相続にあたって、プラスの財産については、遺産分割協議によって、共同相続人の間で自由に分けることが出来ます。では、借金・負債についても同じように分けることができるでしょうか?
分けることは自由ですが、債権者には主張できません!
借金の遺産分割の効果
「遺産分割協議によって、財産や借金を相続人の1人にまとめたから大丈夫!」
このようにお考えの方が多いようです。
しかし、そのような遺産分割協議には落とし穴があります。
たとえば、兄と弟2人の遺産分割協議で、「兄が全部責任を負う・弟は借金を負わない」と合意すれば、兄弟の間での約束としては有効です。
しかし、借金・負債の相続に関しては、相続開始時に兄弟それぞれが法定相続分に従って相続したものとみなされるため、銀行など債権者には支払いを拒むことができません。
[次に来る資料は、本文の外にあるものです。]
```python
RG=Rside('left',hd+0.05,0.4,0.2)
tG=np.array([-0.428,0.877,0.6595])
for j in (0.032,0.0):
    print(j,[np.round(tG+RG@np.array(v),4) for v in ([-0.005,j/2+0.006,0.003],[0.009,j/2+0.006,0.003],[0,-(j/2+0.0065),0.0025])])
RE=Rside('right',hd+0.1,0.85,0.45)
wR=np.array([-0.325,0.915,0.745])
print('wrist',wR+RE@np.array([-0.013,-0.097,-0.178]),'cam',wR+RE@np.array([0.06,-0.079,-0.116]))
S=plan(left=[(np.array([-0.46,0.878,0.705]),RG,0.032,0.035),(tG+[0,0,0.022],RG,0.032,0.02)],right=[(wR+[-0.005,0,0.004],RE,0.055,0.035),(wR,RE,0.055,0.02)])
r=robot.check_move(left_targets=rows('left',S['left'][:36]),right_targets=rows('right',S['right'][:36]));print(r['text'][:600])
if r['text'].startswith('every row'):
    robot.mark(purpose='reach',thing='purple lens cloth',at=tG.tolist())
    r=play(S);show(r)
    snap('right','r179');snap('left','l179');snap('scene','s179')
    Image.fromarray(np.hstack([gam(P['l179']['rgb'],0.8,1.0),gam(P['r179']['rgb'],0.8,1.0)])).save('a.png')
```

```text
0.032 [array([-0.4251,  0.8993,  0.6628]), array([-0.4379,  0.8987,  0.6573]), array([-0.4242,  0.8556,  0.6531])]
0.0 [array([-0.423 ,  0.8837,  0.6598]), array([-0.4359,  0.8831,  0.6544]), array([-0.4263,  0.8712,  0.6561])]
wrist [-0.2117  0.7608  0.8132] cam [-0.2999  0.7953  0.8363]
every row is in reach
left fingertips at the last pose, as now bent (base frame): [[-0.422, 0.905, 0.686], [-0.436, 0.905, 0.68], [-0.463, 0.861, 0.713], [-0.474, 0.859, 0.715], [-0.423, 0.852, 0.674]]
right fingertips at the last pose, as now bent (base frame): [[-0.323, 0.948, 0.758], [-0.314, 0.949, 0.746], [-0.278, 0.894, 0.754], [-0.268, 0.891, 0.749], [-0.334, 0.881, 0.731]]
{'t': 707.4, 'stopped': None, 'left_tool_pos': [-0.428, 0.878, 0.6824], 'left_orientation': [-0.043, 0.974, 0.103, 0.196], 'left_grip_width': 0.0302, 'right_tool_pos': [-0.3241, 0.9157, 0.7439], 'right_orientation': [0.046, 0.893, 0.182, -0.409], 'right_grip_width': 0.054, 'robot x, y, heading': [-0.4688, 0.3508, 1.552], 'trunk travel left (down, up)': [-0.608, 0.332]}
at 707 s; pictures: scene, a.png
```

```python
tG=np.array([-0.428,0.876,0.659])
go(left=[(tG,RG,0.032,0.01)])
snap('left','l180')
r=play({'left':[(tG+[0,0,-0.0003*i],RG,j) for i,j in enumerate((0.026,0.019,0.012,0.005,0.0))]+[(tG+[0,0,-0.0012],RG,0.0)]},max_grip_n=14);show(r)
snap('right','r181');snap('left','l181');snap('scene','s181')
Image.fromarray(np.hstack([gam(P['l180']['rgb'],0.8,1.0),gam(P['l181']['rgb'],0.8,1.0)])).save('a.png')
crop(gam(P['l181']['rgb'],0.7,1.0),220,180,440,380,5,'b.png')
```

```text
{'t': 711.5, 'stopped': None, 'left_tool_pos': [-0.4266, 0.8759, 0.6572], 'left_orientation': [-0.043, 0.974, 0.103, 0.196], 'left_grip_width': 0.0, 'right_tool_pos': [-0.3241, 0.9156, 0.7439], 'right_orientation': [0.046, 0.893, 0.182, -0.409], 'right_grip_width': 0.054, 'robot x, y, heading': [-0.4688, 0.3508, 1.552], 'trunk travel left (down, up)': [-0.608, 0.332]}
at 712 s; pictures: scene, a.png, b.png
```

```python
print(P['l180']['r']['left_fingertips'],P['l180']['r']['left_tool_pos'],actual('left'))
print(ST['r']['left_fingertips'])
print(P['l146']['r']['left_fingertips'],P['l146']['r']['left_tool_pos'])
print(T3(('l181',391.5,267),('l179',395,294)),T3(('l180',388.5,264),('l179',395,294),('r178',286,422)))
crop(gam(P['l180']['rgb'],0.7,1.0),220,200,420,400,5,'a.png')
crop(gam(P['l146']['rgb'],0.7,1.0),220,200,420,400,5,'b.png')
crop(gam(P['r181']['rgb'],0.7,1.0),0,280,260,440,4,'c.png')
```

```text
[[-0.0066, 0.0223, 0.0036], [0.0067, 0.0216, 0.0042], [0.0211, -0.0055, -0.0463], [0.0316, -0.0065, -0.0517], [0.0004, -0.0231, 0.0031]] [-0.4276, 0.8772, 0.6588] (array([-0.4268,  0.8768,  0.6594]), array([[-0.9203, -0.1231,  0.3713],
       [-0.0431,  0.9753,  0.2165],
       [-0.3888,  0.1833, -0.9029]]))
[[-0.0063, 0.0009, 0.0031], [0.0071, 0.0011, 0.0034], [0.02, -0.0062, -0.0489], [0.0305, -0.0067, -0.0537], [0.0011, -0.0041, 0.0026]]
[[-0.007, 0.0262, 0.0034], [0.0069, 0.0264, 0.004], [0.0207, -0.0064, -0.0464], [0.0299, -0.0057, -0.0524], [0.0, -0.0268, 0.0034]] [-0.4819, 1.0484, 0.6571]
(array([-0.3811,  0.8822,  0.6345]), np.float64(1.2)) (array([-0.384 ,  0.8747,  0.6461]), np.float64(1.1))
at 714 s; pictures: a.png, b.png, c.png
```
債権者は弟に対しても父親の残した借金を(相続割合にしたがって)請求できるのです。
その請求に対して、「俺は関係ない!兄に請求してくれ!ここに遺産分割協議書がある!」といっても、その主張は、残念ながら認められません。
相続人の間の約束としては有効
債権者などの第三者との関係では無意味
相続人の間の約束として有効というのは、債権者からの請求を受けた弟が、兄に代わって返済すれば、弟は兄に対して返済した金額の請求ができる権利(求償権)が認められるという意味です。
また、遺産分割協議への参加は単純承認にあたる可能性大きいので、相続放棄を行う権利を失ってしまいます。
絶対に負債・借金を相続したくない場合には、相続放棄が必要です。
免責的債務引受契約
相続放棄が有効であることがわかっていても、出来ないケースもあります。
そのようなケースで、借金を相続人の中の一部の人にまとめる場合には、銀行等の債権者の承諾が必要です。
- 借金をまぬがれる相続人
- その借金を背負う相続人
- それを承諾する債権者
これら当事者の契約が成立して初めて、【借金をまとめる】ことが有効になるのです。
なお、このような契約を、免責的債務引受契約といいます。
相続放棄と遺産の放棄のまとめ
借金の遺産分割協議には要注意
「借金も全部背負うから、財産も全部いただく」このような約束では、借金からまぬがれることができません!
遺産分割協議への参加は単純承認にあたる可能性大
遺産分割協議は、「相続財産をどうするか」を決めるための話し合い。
つまり、「相続財産を処分した」として、相続放棄ができなくなってしまいます。
確実に借金からまぬがれるには相続放棄が必要です!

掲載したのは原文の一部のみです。